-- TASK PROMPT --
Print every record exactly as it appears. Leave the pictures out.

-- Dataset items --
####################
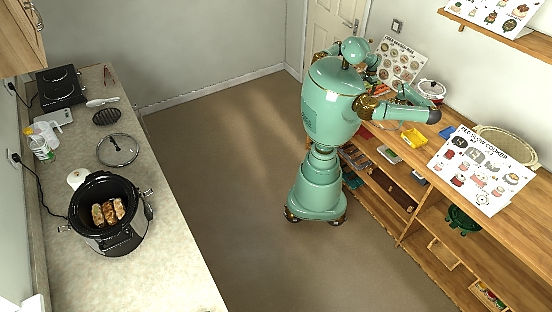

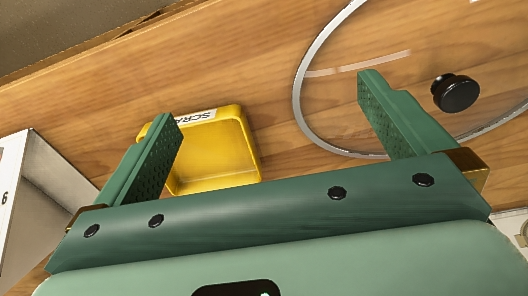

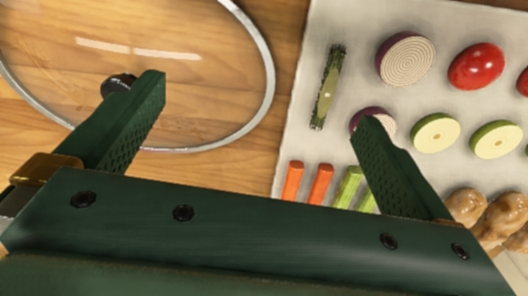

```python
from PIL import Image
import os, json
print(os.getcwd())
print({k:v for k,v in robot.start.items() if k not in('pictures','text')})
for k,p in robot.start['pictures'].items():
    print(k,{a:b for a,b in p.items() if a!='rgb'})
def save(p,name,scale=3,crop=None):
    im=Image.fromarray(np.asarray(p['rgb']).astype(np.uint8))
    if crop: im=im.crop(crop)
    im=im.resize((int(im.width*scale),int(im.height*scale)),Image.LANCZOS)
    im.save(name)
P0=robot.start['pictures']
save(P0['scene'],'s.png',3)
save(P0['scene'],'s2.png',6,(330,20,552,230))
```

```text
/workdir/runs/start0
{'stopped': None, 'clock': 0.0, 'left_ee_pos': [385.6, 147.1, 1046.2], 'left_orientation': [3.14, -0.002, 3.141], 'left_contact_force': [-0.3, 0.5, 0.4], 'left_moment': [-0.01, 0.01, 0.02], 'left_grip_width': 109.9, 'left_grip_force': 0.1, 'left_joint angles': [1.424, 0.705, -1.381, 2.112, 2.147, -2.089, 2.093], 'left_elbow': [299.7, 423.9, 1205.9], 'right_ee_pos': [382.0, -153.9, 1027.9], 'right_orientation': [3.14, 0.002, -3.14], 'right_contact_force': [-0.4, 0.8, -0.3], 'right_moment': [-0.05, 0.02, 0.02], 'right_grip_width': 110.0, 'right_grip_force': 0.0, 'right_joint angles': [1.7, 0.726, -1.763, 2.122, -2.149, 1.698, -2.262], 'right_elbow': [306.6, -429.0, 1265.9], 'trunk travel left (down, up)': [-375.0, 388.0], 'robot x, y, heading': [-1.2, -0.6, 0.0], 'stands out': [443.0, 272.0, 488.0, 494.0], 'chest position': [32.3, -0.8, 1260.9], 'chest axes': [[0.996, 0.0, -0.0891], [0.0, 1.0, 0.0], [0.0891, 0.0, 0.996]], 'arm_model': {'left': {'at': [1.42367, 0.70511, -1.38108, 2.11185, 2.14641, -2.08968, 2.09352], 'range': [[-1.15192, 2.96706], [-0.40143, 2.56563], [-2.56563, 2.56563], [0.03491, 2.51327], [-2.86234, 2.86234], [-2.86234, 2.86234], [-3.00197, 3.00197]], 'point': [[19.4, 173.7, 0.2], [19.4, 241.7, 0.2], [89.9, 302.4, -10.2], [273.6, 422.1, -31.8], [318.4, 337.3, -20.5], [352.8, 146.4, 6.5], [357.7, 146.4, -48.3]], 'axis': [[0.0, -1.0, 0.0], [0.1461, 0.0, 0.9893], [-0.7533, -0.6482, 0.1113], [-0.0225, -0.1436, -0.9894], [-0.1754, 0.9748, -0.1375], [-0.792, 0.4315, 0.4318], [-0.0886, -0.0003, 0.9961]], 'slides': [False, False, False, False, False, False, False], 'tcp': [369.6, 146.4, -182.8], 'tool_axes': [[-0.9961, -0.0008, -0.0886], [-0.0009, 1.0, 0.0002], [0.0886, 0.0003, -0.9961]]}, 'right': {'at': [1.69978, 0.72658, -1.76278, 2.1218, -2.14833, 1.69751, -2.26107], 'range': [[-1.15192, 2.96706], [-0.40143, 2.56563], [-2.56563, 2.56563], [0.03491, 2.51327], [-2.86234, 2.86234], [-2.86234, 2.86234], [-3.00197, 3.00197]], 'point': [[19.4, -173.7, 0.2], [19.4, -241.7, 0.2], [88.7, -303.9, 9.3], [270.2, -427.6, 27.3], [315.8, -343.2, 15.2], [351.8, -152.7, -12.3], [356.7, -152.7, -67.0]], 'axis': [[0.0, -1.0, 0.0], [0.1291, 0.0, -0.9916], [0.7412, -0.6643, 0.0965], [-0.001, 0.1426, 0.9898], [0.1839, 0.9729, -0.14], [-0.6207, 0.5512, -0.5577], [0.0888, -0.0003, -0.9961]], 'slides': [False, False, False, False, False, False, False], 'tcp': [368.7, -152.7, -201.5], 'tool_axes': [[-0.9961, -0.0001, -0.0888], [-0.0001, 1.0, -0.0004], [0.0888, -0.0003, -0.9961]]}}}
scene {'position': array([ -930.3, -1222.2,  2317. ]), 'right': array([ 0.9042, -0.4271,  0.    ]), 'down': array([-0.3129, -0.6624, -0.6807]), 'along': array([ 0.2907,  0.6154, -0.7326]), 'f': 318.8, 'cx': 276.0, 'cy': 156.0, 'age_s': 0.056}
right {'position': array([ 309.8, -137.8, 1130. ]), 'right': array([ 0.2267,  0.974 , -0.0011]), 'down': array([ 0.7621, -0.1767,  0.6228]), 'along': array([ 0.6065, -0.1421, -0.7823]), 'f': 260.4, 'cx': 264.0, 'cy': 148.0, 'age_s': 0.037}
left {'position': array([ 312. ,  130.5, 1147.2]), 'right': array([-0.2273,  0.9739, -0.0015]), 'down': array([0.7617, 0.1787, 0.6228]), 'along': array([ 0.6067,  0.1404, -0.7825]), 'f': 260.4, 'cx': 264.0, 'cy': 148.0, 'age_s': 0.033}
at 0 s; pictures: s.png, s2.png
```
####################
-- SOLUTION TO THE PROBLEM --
```python
from PIL import Image
import os, json
print(os.getcwd())
print({k:v for k,v in robot.start.items() if k not in('pictures','text')})
for k,p in robot.start['pictures'].items():
    print(k,{a:b for a,b in p.items() if a!='rgb'})
def save(p,name,scale=3,crop=None):
    im=Image.fromarray(np.asarray(p['rgb']).astype(np.uint8))
    if crop: im=im.crop(crop)
    im=im.resize((int(im.width*scale),int(im.height*scale)),Image.LANCZOS)
    im.save(name)
P0=robot.start['pictures']
save(P0['scene'],'s.png',3)
save(P0['scene'],'s2.png',6,(330,20,552,230))
```

```text
/workdir/runs/start0
{'stopped': None, 'clock': 0.0, 'left_ee_pos': [385.6, 147.1, 1046.2], 'left_orientation': [3.14, -0.002, 3.141], 'left_contact_force': [-0.3, 0.5, 0.4], 'left_moment': [-0.01, 0.01, 0.02], 'left_grip_width': 109.9, 'left_grip_force': 0.1, 'left_joint angles': [1.424, 0.705, -1.381, 2.112, 2.147, -2.089, 2.093], 'left_elbow': [299.7, 423.9, 1205.9], 'right_ee_pos': [382.0, -153.9, 1027.9], 'right_orientation': [3.14, 0.002, -3.14], 'right_contact_force': [-0.4, 0.8, -0.3], 'right_moment': [-0.05, 0.02, 0.02], 'right_grip_width': 110.0, 'right_grip_force': 0.0, 'right_joint angles': [1.7, 0.726, -1.763, 2.122, -2.149, 1.698, -2.262], 'right_elbow': [306.6, -429.0, 1265.9], 'trunk travel left (down, up)': [-375.0, 388.0], 'robot x, y, heading': [-1.2, -0.6, 0.0], 'stands out': [443.0, 272.0, 488.0, 494.0], 'chest position': [32.3, -0.8, 1260.9], 'chest axes': [[0.996, 0.0, -0.0891], [0.0, 1.0, 0.0], [0.0891, 0.0, 0.996]], 'arm_model': {'left': {'at': [1.42367, 0.70511, -1.38108, 2.11185, 2.14641, -2.08968, 2.09352], 'range': [[-1.15192, 2.96706], [-0.40143, 2.56563], [-2.56563, 2.56563], [0.03491, 2.51327], [-2.86234, 2.86234], [-2.86234, 2.86234], [-3.00197, 3.00197]], 'point': [[19.4, 173.7, 0.2], [19.4, 241.7, 0.2], [89.9, 302.4, -10.2], [273.6, 422.1, -31.8], [318.4, 337.3, -20.5], [352.8, 146.4, 6.5], [357.7, 146.4, -48.3]], 'axis': [[0.0, -1.0, 0.0], [0.1461, 0.0, 0.9893], [-0.7533, -0.6482, 0.1113], [-0.0225, -0.1436, -0.9894], [-0.1754, 0.9748, -0.1375], [-0.792, 0.4315, 0.4318], [-0.0886, -0.0003, 0.9961]], 'slides': [False, False, False, False, False, False, False], 'tcp': [369.6, 146.4, -182.8], 'tool_axes': [[-0.9961, -0.0008, -0.0886], [-0.0009, 1.0, 0.0002], [0.0886, 0.0003, -0.9961]]}, 'right': {'at': [1.69978, 0.72658, -1.76278, 2.1218, -2.14833, 1.69751, -2.26107], 'range': [[-1.15192, 2.96706], [-0.40143, 2.56563], [-2.56563, 2.56563], [0.03491, 2.51327], [-2.86234, 2.86234], [-2.86234, 2.86234], [-3.00197, 3.00197]], 'point': [[19.4, -173.7, 0.2], [19.4, -241.7, 0.2], [88.7, -303.9, 9.3], [270.2, -427.6, 27.3], [315.8, -343.2, 15.2], [351.8, -152.7, -12.3], [356.7, -152.7, -67.0]], 'axis': [[0.0, -1.0, 0.0], [0.1291, 0.0, -0.9916], [0.7412, -0.6643, 0.0965], [-0.001, 0.1426, 0.9898], [0.1839, 0.9729, -0.14], [-0.6207, 0.5512, -0.5577], [0.0888, -0.0003, -0.9961]], 'slides': [False, False, False, False, False, False, False], 'tcp': [368.7, -152.7, -201.5], 'tool_axes': [[-0.9961, -0.0001, -0.0888], [-0.0001, 1.0, -0.0004], [0.0888, -0.0003, -0.9961]]}}}
scene {'position': array([ -930.3, -1222.2,  2317. ]), 'right': array([ 0.9042, -0.4271,  0.    ]), 'down': array([-0.3129, -0.6624, -0.6807]), 'along': array([ 0.2907,  0.6154, -0.7326]), 'f': 318.8, 'cx': 276.0, 'cy': 156.0, 'age_s': 0.056}
right {'position': array([ 309.8, -137.8, 1130. ]), 'right': array([ 0.2267,  0.974 , -0.0011]), 'down': array([ 0.7621, -0.1767,  0.6228]), 'along': array([ 0.6065, -0.1421, -0.7823]), 'f': 260.4, 'cx': 264.0, 'cy': 148.0, 'age_s': 0.037}
left {'position': array([ 312. ,  130.5, 1147.2]), 'right': array([-0.2273,  0.9739, -0.0015]), 'down': array([0.7617, 0.1787, 0.6228]), 'along': array([ 0.6067,  0.1404, -0.7825]), 'f': 260.4, 'cx': 264.0, 'cy': 148.0, 'age_s': 0.033}
at 0 s; pictures: s.png, s2.png
```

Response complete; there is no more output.